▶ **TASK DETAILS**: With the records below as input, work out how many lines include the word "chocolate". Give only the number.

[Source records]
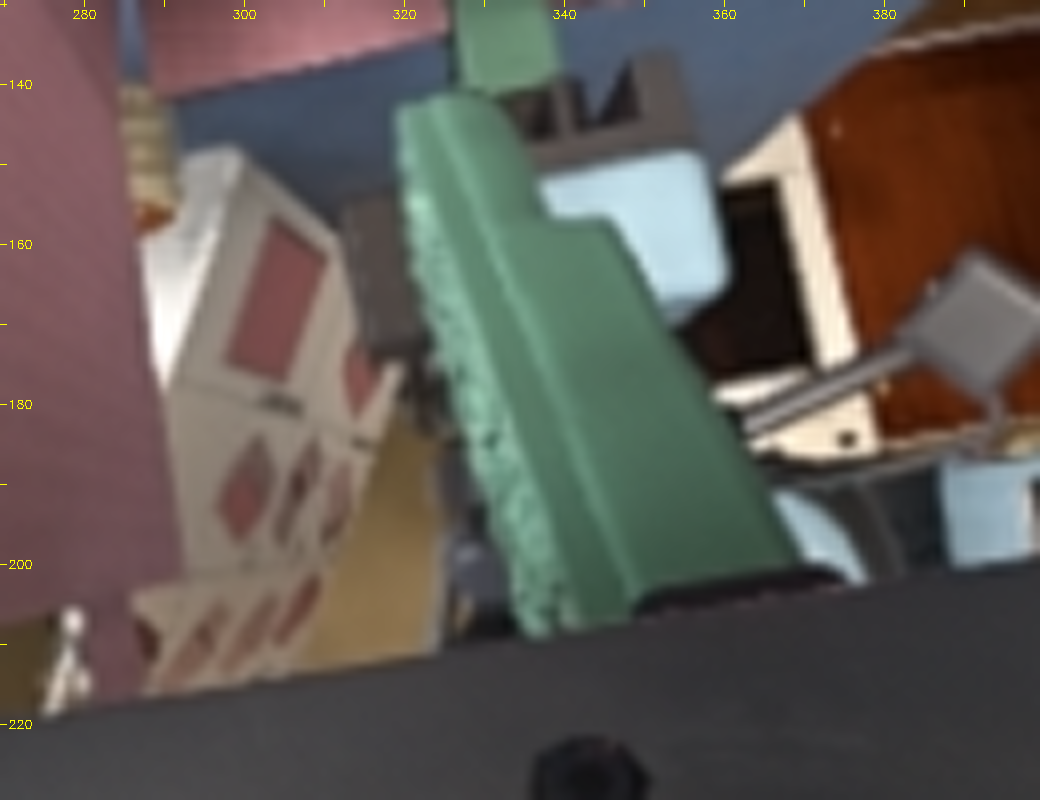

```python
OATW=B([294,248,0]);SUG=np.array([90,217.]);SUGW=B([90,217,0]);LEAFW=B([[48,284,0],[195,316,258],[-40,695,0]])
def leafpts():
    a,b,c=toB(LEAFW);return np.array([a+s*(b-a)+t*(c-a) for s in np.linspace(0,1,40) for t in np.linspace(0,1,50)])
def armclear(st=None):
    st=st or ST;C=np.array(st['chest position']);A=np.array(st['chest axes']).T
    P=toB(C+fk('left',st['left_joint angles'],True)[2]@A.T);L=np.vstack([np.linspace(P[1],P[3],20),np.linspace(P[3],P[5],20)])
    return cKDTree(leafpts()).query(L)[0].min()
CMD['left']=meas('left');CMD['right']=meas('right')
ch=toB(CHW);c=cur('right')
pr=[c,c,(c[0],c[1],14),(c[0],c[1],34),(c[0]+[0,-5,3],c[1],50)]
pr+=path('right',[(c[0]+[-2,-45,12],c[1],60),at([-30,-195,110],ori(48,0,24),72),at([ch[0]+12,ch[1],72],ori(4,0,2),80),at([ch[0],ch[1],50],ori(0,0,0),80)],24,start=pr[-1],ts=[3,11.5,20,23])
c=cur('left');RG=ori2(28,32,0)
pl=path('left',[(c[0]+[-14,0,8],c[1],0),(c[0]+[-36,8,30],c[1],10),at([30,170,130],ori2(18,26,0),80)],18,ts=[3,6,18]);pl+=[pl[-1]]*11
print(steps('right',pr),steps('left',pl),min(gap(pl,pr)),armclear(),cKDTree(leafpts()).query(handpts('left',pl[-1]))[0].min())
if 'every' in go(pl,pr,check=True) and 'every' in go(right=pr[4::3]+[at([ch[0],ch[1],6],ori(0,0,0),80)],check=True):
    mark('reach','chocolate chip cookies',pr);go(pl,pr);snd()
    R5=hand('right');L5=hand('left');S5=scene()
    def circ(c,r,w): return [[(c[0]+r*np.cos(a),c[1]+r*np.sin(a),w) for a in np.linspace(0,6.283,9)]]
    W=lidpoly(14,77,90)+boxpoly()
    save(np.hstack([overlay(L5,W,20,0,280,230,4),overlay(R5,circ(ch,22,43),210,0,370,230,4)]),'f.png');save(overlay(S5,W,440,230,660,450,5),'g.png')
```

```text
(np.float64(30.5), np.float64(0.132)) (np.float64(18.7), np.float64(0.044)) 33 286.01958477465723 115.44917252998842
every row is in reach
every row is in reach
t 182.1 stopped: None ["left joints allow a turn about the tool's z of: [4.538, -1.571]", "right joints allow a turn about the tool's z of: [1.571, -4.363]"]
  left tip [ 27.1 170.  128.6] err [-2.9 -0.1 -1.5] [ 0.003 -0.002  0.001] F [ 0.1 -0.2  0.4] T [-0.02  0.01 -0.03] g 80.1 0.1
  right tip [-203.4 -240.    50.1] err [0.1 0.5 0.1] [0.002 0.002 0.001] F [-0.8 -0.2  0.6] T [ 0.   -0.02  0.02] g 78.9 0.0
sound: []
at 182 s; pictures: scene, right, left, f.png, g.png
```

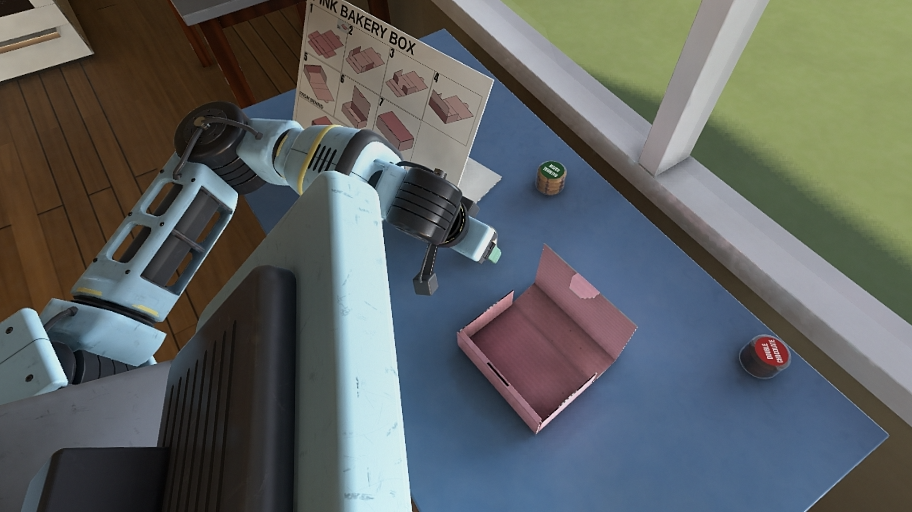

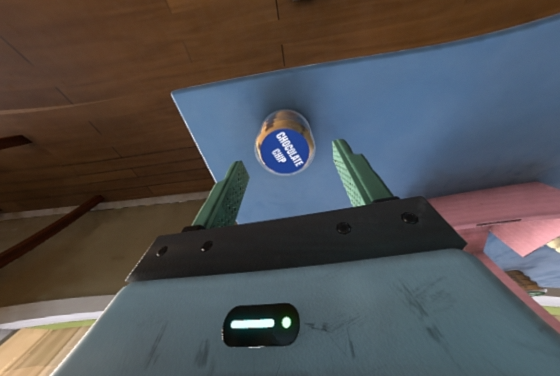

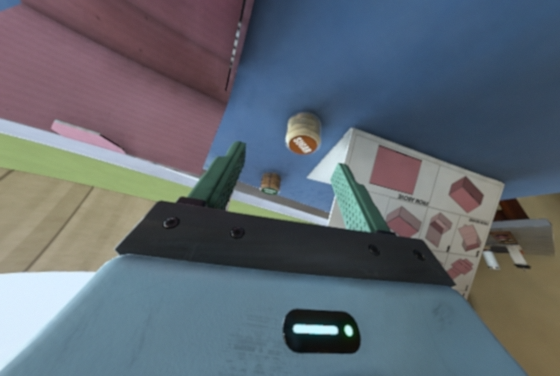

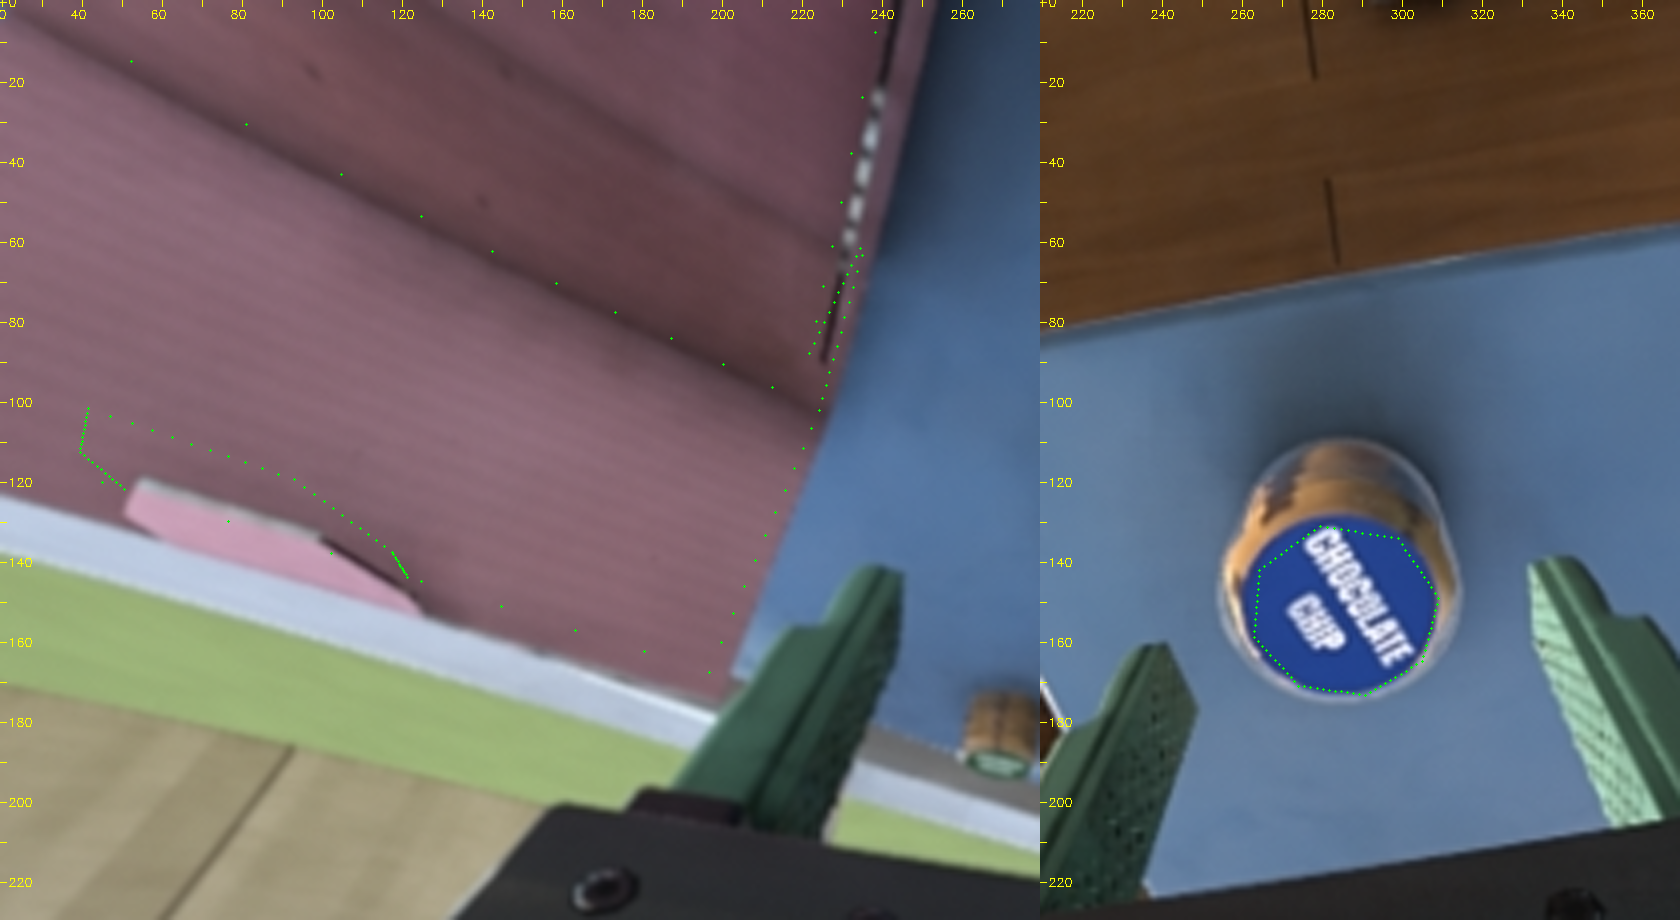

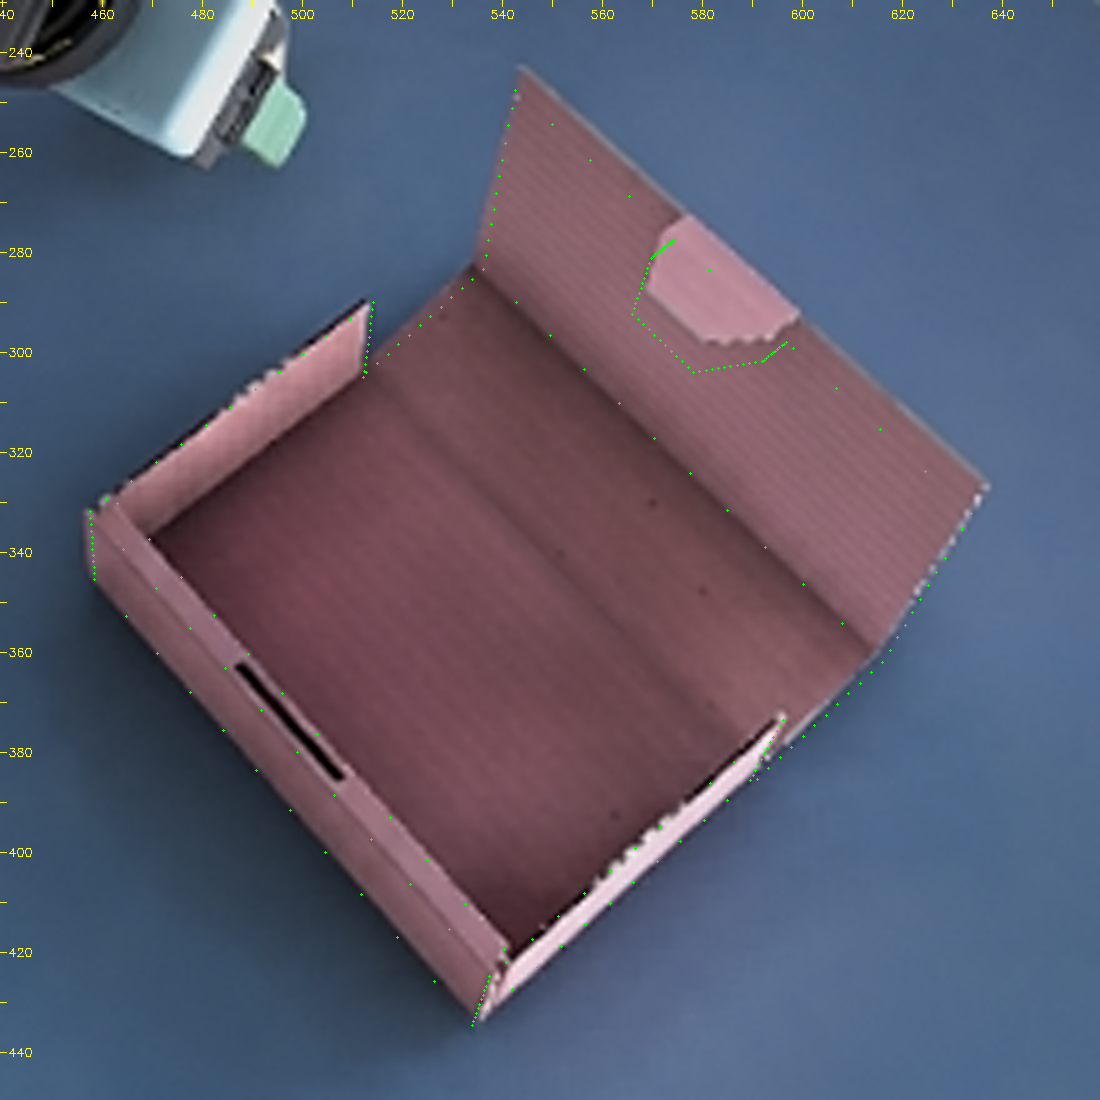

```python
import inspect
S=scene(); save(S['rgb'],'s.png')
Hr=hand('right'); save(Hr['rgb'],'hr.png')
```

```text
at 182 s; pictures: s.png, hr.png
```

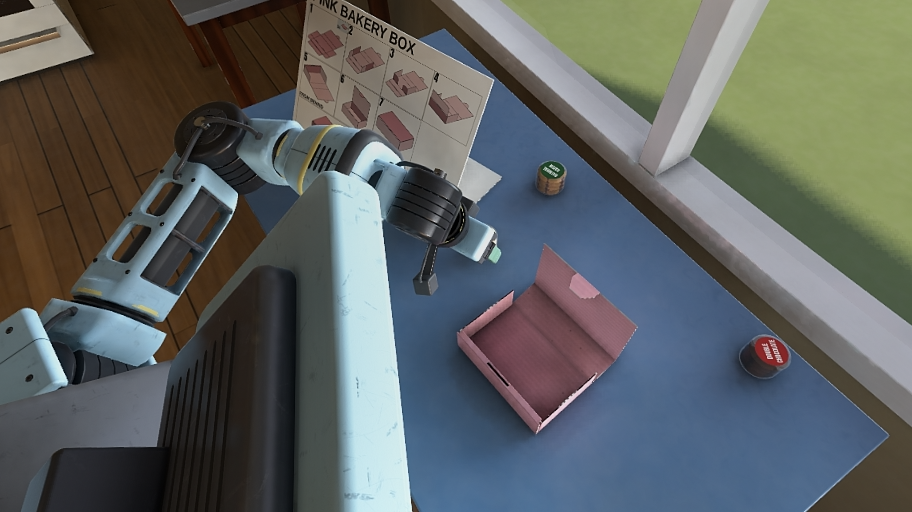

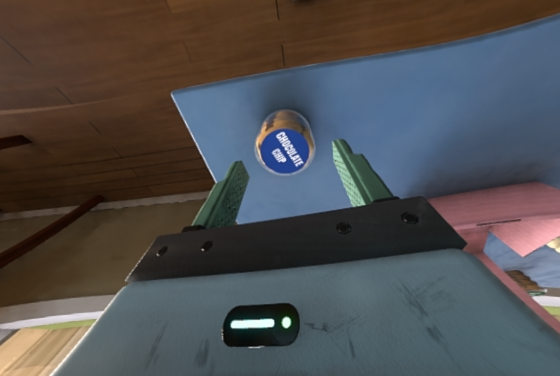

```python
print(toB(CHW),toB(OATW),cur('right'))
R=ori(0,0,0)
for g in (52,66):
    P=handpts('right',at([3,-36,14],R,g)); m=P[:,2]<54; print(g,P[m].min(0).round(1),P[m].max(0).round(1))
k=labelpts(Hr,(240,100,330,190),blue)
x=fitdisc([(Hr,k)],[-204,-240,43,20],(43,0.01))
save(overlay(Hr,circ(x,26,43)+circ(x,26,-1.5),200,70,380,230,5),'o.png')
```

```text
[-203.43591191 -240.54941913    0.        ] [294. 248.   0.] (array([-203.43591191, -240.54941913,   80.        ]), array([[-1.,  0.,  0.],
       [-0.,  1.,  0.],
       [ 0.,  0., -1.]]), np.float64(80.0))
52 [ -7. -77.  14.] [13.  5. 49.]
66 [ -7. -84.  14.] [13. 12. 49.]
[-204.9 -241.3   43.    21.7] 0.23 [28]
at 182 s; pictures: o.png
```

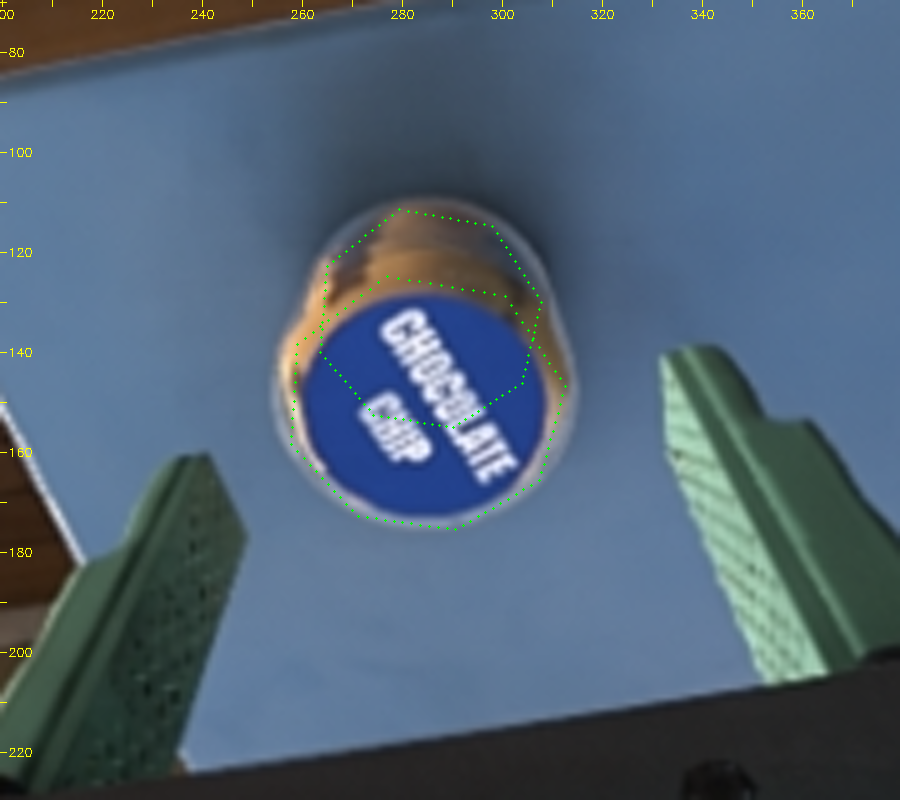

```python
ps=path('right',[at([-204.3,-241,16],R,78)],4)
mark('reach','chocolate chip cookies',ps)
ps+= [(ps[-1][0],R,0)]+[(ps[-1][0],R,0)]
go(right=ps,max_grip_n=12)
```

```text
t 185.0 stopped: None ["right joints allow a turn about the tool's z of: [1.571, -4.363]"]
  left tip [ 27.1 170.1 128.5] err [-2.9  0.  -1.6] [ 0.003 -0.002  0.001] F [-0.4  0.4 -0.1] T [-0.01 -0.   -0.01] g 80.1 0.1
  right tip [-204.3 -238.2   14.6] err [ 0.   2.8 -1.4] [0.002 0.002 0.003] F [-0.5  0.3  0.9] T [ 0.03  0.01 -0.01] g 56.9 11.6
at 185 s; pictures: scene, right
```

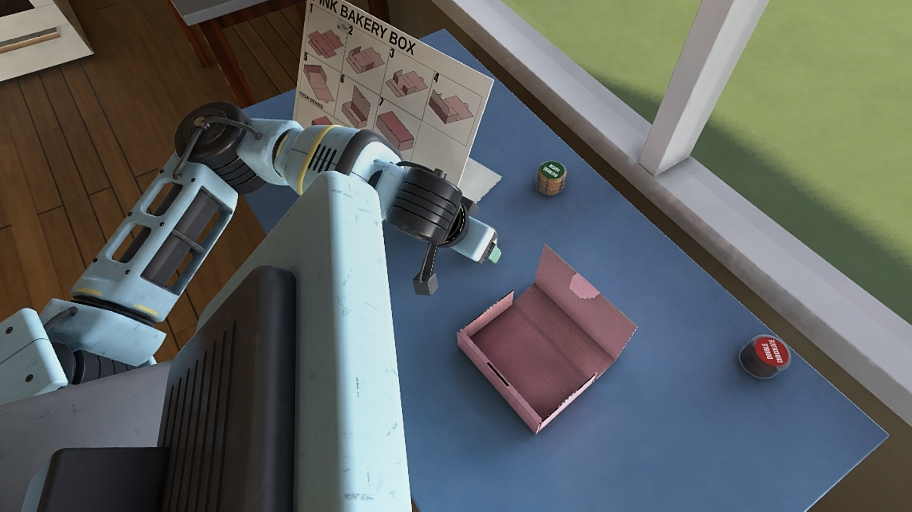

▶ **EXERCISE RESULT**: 2